The main characteristic of the consecutive interaction sequence is that users carry out the typical operations by following conventions, even unconsciously. “TikTikTik” (see Figure 5) is an example consisting of a typical lampshade and a pull-cord switch resembling a tape measure. This cord provides a strong clue in the form of an invitation to pull it down, by which the lamp is turned on. When one pulls the cord, the switch becomes elongated, and the light comes on. Then, the length of the tape measure is gradually retracted. During this time the light becomes dimmer, until the lamp turns itself off. After experiencing the process several times, the user will realize that the length to which the tape measure is pulled relates to the recovery time. We believe that the design of the pull cord as a tape measure is the key to understanding that the lamp has a timer function by which the lamp will turn itself off. The second example, Smile (see Figure 6), is a switch with a crescent-moon-like LED indicator on the bottom. The decoration with two dots makes this concept design look like a smile when it is turned off, but it changes to an unfriendly facial expression to remind us to save energy when it is turned on. The usual switch operation functions as a clue with its changing face in order to convey the designer’s idea.

Figure 5. TikTikTik lamp. (Copyright: bitplay. Reprinted with permission.)

Figure 6. Smile. (Copyright: Chou, Mo, Zhou, & Liu. Reprinted with permission.)

The “Pouring Light” (see Figure 7) is another example that employs an everyday operation to create a later wow. The shade resembles a cup, and the stand looks like water spilling out of the cup. Although its form may be confusing at first glance, users can readily find and then flip the switch on the top of the lampshade. The first flip turns it on, the light looking as if it is water being poured out of a cup. The location and operation of the switch offer the user a chance to make sense of the borrowed shape. Flipping the switch again will turn the light off, although that action does not really imply that the “water” can be retrieved and put back into the cup.

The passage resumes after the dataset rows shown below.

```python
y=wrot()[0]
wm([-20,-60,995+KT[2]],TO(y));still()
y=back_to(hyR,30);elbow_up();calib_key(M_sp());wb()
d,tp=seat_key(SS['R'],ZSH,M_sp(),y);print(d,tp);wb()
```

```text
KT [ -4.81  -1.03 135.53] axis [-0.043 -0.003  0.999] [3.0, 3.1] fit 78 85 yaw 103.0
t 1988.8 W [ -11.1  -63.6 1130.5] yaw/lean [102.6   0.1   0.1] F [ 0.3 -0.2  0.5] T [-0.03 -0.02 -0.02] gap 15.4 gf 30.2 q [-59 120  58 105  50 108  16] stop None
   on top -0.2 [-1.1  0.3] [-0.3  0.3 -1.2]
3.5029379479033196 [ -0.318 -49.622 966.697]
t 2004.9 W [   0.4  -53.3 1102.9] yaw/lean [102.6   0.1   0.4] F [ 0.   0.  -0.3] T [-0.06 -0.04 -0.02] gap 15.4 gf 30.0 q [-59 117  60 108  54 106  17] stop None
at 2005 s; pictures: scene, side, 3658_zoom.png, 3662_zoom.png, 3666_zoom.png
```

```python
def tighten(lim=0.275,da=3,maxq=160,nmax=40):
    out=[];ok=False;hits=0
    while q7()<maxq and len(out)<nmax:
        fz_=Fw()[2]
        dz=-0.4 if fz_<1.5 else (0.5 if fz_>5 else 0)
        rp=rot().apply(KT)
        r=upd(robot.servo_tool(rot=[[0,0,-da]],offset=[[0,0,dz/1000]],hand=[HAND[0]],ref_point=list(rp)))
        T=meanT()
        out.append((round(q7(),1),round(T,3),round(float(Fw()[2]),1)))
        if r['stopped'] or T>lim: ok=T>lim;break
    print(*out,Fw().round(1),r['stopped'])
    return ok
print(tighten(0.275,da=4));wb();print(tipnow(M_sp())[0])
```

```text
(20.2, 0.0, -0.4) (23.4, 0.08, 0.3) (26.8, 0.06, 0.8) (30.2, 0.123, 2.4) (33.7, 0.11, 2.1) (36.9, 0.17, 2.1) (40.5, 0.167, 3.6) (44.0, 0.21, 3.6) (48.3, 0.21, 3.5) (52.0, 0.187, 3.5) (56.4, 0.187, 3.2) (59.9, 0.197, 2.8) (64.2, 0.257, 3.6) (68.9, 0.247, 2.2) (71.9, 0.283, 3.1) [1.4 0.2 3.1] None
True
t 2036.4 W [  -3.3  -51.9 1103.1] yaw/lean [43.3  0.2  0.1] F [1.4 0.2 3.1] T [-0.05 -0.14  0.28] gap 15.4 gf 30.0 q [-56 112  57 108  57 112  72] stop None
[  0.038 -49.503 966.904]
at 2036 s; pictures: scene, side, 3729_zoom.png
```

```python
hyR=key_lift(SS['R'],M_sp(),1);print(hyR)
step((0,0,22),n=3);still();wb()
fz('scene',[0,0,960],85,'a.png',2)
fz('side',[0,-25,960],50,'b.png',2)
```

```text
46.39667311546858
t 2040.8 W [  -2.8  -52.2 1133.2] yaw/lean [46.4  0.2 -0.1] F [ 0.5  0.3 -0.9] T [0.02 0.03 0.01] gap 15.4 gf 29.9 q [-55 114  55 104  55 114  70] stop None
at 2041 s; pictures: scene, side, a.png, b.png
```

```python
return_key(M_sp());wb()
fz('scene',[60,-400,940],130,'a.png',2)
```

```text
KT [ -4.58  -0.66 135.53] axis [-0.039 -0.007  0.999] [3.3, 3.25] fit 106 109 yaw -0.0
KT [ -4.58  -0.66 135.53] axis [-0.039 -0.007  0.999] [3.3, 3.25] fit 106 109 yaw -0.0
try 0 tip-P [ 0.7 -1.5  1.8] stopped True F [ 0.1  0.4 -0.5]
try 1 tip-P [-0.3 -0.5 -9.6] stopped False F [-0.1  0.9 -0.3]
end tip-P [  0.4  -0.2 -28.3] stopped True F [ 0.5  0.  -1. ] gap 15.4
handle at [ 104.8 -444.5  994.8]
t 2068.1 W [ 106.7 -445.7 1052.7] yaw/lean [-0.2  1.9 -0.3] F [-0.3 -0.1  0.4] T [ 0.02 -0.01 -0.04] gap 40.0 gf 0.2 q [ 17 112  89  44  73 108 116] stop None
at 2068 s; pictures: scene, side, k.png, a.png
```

Figure 7. Pouring Light. (Copyright: Yeongwoo Kim. Reprinted with permission.)

Clued Interaction (→)

The clued interaction sequence accentuates causality, by which users can get a decisive clue from the shape for operating the object. Feedback may help users solve the puzzle of why the designer chose an atypical form to provoke a unique operation. Fukasawa’s CD player (see Figure 8) is an example. It mimics a ventilation fan: the spinning of the CD it plays is exposed, and the chain used to turn it on is the most decisive attribute in terms of evoking the memory of operating such a fan. It is also easy to associate the CD with fan blades and its dulcet music with a slight breeze. However, once users become more familiar with this product, they will more and more ignore its inner causality and consider it as the convention. Therefore, the plus signs (+) will gradually replace the arrow (→), which represents the logical relation in sequence.

Figure 8. MUJI CD player.
(Copyright: Ryohin Keikaku Co., Ltd. Reprinted with permission.)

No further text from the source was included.